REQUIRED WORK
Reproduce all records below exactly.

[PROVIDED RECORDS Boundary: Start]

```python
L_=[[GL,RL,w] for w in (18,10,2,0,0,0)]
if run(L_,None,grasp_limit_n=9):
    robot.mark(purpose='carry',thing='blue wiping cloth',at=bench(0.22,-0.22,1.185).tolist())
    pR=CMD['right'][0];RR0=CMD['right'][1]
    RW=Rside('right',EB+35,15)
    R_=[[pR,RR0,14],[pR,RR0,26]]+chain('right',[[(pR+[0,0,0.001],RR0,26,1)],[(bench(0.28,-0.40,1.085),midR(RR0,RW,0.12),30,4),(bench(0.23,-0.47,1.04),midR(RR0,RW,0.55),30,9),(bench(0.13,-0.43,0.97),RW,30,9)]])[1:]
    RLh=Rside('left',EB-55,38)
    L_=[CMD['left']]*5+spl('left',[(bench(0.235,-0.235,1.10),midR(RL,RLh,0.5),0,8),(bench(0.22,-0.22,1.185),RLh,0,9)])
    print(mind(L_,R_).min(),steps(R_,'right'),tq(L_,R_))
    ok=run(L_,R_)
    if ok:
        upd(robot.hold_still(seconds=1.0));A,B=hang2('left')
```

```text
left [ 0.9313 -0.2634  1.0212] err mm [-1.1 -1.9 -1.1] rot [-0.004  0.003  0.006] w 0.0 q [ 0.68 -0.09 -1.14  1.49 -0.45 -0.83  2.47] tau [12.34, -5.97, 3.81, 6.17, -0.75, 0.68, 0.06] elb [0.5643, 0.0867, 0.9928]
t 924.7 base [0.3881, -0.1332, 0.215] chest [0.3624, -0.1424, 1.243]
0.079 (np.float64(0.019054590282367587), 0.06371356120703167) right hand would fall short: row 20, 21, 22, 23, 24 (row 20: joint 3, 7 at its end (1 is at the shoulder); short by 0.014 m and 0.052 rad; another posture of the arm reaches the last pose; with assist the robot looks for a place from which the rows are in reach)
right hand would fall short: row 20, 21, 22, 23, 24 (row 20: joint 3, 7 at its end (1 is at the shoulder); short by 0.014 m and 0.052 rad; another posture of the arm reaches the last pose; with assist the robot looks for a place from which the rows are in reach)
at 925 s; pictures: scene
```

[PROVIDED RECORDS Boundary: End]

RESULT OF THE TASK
```python
L_=[[GL,RL,w] for w in (18,10,2,0,0,0)]
if run(L_,None,grasp_limit_n=9):
    robot.mark(purpose='carry',thing='blue wiping cloth',at=bench(0.22,-0.22,1.185).tolist())
    pR=CMD['right'][0];RR0=CMD['right'][1]
    RW=Rside('right',EB+35,15)
    R_=[[pR,RR0,14],[pR,RR0,26]]+chain('right',[[(pR+[0,0,0.001],RR0,26,1)],[(bench(0.28,-0.40,1.085),midR(RR0,RW,0.12),30,4),(bench(0.23,-0.47,1.04),midR(RR0,RW,0.55),30,9),(bench(0.13,-0.43,0.97),RW,30,9)]])[1:]
    RLh=Rside('left',EB-55,38)
    L_=[CMD['left']]*5+spl('left',[(bench(0.235,-0.235,1.10),midR(RL,RLh,0.5),0,8),(bench(0.22,-0.22,1.185),RLh,0,9)])
    print(mind(L_,R_).min(),steps(R_,'right'),tq(L_,R_))
    ok=run(L_,R_)
    if ok:
        upd(robot.hold_still(seconds=1.0));A,B=hang2('left')
```

```text
left [ 0.9313 -0.2634  1.0212] err mm [-1.1 -1.9 -1.1] rot [-0.004  0.003  0.006] w 0.0 q [ 0.68 -0.09 -1.14  1.49 -0.45 -0.83  2.47] tau [12.34, -5.97, 3.81, 6.17, -0.75, 0.68, 0.06] elb [0.5643, 0.0867, 0.9928]
t 924.7 base [0.3881, -0.1332, 0.215] chest [0.3624, -0.1424, 1.243]
0.079 (np.float64(0.019054590282367587), 0.06371356120703167) right hand would fall short: row 20, 21, 22, 23, 24 (row 20: joint 3, 7 at its end (1 is at the shoulder); short by 0.014 m and 0.052 rad; another posture of the arm reaches the last pose; with assist the robot looks for a place from which the rows are in reach)
right hand would fall short: row 20, 21, 22, 23, 24 (row 20: joint 3, 7 at its end (1 is at the shoulder); short by 0.014 m and 0.052 rad; another posture of the arm reaches the last pose; with assist the robot looks for a place from which the rows are in reach)
at 925 s; pictures: scene
```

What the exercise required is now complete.